Senin 16 May 2022 21:49 WIB

Siti Zuhro: Etika Politik Berperan Hindari Hasil Pemilu Cacat Hukum

Etika politik adalah tulang punggung demokrasi.

Pengamat Politik Lembaga Ilmu Pengetahuan Indonesia (LIPI), Siti Zuhro, menegaskan pentingnya etika politik.
Foto: Republika TV/Havid Al Vizki
Pengamat Politik Lembaga Ilmu Pengetahuan Indonesia (LIPI), Siti Zuhro, menegaskan pentingnya etika politik.

REPUBLIKA.CO.ID, JAKARTA -- Peneliti ahli utama Badan Riset dan Inovasi Nasional (BRIN) Siti Zuhro mengatakan penerapan etika politik, baik oleh para peserta maupun penyelenggara negara dalam pemilu, berperan penting untuk menghindari hasil pemilu yang cacat secara hukum. Karena itu etika politik sangat penting.

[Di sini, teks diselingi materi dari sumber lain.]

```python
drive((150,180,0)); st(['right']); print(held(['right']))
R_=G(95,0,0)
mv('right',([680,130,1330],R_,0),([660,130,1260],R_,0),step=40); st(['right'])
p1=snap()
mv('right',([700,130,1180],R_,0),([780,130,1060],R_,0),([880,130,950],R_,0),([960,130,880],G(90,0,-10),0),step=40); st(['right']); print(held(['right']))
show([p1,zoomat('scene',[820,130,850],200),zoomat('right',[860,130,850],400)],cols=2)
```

"Etika politik sangat diperlukan bagi penyelenggara negara dalam pemilu ataupun pilkada agar pemilu dan pilkada tidak ternodai atau hasilnya cacat secara hukum," kata Siti Zuhro saat menjadi narasumber dalam Seminar Politik Partai Pelita bertajuk "Membangun Budaya Politik yang Beradab untuk Indonesia Maju Berdaulat" di salah satu hotel berbintang di Jakarta, Senin (16/5/2022).

Baca Juga

Menurutnya, sejauh ini, keberadaan sejumlah pelanggaran terhadap etika politik yang ditemukan dalam pemilu, seperti politik transaksional disebabkan oleh ketiadaan payung hukum sebagai rujukan dan pengawasan yang lemah. Lebih lanjut, Siti Zuhro menjelaskan etika politik merupakan hal yang berkaitan dengan moral dalam berpolitik.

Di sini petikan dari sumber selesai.